Coherent laser light available in different wavelengths (colors)
What Is a Laser? A laser produces a very narrow beam of light that is useful in many technologies and instruments. The letters in the word laser stand for Light Amplification by Stimulated Emission of Radiation.
A laser is an unusual light source. It is quite different from a light bulb or a flash light. Lasers produce a very narrow beam of light. This type of light is useful for lots of technologies and instruments – even some that you might use at home!
NASA
A laser is created when electrons in the atoms in optical materials like glass, crystal, or gas absorb the energy from an electrical current or a light. That extra energy “excites” the electrons enough to move from a lower-energy orbit to a higher-energy orbit around the atom’s nucleus.
Lasers have been around since 1960, although the idea goes back to 1900 (see “A Legacy of Lasers and Laser Fusion Pioneers”).
Today, lasers come in many sizes, shapes, colors, and levels of power, and are used for everything from surgery in hospitals, to bar code scanners at the grocery store, and even playing music, movies, and video games at home. You might have undergone LASIK surgery, which corrects your vision by using a tiny laser to reshape the cornea of your eye.

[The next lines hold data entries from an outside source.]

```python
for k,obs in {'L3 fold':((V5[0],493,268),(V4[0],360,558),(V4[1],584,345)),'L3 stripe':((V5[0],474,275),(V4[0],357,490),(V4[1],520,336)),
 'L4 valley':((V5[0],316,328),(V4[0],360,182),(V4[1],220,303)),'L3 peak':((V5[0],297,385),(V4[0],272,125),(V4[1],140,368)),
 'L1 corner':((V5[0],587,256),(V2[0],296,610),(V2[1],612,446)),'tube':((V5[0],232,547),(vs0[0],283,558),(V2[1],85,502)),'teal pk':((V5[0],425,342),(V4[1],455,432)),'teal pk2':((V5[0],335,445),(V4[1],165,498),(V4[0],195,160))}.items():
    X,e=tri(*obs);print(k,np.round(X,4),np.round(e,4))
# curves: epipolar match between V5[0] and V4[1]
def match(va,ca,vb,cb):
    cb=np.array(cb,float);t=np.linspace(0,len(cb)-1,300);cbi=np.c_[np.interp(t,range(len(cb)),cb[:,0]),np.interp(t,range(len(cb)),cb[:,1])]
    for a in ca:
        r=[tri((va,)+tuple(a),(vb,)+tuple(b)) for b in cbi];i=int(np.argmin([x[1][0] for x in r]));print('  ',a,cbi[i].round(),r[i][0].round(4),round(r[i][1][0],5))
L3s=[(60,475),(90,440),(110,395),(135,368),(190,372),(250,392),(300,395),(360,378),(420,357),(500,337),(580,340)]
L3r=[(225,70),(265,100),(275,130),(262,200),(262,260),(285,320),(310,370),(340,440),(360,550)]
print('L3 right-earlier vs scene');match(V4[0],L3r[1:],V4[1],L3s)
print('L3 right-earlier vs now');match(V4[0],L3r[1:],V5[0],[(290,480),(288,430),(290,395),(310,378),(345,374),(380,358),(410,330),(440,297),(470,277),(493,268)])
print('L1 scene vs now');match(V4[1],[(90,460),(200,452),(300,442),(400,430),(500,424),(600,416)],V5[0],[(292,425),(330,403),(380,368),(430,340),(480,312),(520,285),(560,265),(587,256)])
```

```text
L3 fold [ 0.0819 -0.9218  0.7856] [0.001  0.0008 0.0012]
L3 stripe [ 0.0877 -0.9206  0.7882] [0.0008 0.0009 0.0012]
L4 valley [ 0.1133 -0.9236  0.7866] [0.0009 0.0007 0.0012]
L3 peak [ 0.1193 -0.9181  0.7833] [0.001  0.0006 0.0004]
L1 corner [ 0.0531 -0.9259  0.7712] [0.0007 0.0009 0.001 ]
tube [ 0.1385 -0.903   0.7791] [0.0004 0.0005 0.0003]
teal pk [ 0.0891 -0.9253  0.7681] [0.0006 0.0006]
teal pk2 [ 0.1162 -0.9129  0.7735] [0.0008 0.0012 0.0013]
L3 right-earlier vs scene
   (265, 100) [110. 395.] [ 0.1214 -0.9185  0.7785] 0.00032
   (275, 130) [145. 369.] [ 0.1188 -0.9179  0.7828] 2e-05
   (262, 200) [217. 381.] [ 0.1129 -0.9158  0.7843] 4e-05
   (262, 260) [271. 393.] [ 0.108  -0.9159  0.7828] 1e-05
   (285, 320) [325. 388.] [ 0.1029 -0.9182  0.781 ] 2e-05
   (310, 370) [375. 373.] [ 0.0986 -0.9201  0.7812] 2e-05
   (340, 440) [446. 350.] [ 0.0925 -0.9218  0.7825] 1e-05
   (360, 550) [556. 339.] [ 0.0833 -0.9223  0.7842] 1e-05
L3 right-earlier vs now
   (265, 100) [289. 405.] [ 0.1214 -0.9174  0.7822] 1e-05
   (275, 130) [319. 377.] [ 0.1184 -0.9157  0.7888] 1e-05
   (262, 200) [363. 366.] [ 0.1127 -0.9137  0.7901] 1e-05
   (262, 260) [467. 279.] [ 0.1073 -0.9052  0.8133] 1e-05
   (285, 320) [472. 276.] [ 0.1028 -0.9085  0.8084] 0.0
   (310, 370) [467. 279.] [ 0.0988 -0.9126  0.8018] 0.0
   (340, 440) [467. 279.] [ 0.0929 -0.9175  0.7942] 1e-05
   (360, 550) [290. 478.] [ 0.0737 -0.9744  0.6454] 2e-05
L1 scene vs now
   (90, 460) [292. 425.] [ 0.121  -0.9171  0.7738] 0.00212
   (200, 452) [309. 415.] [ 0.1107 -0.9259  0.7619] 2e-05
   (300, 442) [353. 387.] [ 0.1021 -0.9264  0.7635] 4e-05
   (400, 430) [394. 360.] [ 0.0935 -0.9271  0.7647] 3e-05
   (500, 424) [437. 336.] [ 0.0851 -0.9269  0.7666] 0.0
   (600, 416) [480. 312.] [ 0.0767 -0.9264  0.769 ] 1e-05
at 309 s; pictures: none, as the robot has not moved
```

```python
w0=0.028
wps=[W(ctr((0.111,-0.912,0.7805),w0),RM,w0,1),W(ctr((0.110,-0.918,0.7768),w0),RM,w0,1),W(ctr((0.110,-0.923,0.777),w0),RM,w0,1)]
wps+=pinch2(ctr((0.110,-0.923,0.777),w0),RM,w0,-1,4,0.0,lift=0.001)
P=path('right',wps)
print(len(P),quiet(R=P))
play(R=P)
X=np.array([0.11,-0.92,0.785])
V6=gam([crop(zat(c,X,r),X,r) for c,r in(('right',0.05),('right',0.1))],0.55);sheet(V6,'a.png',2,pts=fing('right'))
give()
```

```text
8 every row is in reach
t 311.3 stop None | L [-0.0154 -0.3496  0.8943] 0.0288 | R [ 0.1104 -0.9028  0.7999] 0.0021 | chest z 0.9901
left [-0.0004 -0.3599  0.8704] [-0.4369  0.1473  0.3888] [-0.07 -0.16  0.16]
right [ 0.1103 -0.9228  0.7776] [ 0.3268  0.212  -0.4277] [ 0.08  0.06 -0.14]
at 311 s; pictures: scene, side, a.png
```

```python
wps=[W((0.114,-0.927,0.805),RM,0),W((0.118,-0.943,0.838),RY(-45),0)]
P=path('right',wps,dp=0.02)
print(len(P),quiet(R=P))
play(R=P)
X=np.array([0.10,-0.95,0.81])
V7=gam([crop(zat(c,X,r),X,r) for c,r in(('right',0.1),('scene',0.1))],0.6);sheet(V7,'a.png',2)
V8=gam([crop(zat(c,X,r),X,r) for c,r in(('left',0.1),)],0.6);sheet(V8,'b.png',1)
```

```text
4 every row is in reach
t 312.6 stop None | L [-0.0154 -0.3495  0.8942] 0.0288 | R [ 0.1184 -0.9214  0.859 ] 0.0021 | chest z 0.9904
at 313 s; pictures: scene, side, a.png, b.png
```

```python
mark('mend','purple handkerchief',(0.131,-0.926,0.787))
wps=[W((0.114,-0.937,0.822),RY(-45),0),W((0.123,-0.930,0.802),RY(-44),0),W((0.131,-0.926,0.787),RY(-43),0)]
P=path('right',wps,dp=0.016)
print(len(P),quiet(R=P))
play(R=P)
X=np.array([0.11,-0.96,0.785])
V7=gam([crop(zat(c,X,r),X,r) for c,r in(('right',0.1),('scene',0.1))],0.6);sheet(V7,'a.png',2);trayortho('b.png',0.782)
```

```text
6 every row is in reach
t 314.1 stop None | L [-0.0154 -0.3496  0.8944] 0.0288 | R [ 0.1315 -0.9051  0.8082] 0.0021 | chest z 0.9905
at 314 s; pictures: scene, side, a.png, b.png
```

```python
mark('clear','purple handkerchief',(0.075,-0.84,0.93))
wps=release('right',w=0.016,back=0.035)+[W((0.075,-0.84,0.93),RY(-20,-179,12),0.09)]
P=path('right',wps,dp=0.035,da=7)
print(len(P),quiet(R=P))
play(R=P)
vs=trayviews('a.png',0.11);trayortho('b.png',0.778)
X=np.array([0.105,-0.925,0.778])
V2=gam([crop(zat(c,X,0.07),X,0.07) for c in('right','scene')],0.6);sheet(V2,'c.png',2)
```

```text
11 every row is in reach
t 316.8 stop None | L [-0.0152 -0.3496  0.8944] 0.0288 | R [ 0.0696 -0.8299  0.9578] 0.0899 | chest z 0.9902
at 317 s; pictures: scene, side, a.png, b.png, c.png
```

Some lasers, such as ruby lasers, emit short pulses of light. Others, like helium–neon gas lasers or liquid dye lasers, emit light that is continuous. NIF, like the ruby laser, emits pulses of light lasting only billionths of a second. Laser light does not need to be visible. NIF beams start out as invisible infrared light and then pass through special optics that convert them to visible green light and then to invisible, high-energy ultraviolet light for optimum interaction with the target.
Lasers can be tiny constituents of microchips or as immense as NIF, the world’s most energetic laser housed in a building 10 stories high and as wide as three football fields.